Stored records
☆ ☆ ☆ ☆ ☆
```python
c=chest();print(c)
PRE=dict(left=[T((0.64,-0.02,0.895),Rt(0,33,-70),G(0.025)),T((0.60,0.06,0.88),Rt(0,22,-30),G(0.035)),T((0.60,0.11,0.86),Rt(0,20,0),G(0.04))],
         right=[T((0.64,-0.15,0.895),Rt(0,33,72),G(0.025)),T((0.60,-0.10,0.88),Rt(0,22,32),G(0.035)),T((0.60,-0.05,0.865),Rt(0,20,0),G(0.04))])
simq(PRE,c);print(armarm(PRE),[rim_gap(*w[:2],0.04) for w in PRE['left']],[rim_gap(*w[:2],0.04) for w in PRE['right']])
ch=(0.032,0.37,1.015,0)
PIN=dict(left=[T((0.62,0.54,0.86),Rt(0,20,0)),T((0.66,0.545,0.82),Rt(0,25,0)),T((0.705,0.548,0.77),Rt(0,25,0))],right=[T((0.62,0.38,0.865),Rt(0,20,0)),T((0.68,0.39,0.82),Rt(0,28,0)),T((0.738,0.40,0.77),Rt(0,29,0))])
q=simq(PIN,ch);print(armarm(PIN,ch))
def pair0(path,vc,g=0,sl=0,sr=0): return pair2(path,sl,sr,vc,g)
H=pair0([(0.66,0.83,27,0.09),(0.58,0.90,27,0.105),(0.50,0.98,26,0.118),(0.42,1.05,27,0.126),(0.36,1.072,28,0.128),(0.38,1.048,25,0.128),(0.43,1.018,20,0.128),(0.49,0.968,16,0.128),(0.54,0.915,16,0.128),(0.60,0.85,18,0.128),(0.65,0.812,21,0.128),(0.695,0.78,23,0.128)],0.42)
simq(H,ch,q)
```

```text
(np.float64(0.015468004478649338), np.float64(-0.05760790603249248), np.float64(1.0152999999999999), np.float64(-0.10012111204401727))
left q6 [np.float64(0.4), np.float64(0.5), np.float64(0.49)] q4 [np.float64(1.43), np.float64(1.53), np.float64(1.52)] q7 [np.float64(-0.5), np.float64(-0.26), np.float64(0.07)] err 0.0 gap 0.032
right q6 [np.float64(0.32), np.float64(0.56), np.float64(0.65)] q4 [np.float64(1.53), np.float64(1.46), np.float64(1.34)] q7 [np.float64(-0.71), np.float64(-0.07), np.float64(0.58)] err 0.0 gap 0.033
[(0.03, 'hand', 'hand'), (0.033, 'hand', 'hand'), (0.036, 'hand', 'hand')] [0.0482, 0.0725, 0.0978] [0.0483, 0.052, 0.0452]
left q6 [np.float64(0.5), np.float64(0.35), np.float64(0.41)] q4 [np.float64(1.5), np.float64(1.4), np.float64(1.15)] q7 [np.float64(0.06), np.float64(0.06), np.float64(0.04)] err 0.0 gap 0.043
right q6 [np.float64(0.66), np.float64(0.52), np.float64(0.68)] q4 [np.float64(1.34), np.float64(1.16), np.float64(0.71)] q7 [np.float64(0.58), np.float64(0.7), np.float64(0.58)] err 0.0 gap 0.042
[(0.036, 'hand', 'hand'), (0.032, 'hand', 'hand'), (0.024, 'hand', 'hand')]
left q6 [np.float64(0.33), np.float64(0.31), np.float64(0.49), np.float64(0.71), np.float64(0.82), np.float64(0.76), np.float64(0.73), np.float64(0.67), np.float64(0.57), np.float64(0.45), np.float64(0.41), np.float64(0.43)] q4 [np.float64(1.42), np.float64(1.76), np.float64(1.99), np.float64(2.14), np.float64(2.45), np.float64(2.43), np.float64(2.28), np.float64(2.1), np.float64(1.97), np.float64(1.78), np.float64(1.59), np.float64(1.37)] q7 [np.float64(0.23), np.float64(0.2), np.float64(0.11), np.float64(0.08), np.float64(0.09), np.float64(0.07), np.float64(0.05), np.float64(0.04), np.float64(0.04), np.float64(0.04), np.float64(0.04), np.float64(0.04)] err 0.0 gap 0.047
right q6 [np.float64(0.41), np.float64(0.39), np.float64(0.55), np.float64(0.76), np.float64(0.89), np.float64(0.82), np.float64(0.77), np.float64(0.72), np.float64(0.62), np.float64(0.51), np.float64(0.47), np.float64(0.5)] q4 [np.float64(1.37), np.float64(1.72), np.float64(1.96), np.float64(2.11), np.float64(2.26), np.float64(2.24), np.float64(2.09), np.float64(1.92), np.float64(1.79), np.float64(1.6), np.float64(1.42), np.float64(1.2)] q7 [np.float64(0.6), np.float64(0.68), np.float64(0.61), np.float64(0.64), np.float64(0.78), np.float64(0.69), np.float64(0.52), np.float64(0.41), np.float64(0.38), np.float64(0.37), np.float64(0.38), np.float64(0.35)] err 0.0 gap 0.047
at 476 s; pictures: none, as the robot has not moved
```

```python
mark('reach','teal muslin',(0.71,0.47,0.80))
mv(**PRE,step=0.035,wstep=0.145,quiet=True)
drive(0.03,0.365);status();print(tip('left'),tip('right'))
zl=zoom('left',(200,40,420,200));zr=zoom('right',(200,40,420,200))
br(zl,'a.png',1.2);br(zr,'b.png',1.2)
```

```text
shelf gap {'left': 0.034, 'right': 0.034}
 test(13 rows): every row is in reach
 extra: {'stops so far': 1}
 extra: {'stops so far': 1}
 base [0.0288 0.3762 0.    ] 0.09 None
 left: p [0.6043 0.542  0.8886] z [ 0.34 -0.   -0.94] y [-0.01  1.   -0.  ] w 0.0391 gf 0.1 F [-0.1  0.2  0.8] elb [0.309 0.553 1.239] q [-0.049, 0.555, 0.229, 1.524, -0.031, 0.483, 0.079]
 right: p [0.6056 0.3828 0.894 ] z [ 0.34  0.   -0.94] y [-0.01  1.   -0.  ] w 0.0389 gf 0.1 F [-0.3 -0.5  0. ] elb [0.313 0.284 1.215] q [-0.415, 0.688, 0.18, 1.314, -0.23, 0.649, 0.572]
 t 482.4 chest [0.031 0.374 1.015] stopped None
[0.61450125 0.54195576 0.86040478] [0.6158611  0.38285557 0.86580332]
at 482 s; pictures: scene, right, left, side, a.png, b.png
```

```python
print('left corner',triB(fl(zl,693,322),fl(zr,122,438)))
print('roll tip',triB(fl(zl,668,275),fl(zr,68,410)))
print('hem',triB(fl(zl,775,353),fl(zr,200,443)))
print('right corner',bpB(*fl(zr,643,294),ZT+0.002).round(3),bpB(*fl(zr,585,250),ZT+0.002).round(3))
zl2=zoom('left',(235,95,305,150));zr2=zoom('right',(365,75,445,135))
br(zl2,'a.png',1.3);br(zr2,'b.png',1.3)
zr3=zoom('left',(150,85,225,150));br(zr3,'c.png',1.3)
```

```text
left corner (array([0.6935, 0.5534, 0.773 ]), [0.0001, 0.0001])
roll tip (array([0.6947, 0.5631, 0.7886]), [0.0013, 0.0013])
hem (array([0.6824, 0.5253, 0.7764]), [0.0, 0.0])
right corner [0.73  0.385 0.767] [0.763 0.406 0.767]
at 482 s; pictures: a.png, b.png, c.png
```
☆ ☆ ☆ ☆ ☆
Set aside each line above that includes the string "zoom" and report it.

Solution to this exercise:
zl=zoom('left',(200,40,420,200));zr=zoom('right',(200,40,420,200))
zl2=zoom('left',(235,95,305,150));zr2=zoom('right',(365,75,445,135))
zr3=zoom('left',(150,85,225,150));br(zr3,'c.png',1.3)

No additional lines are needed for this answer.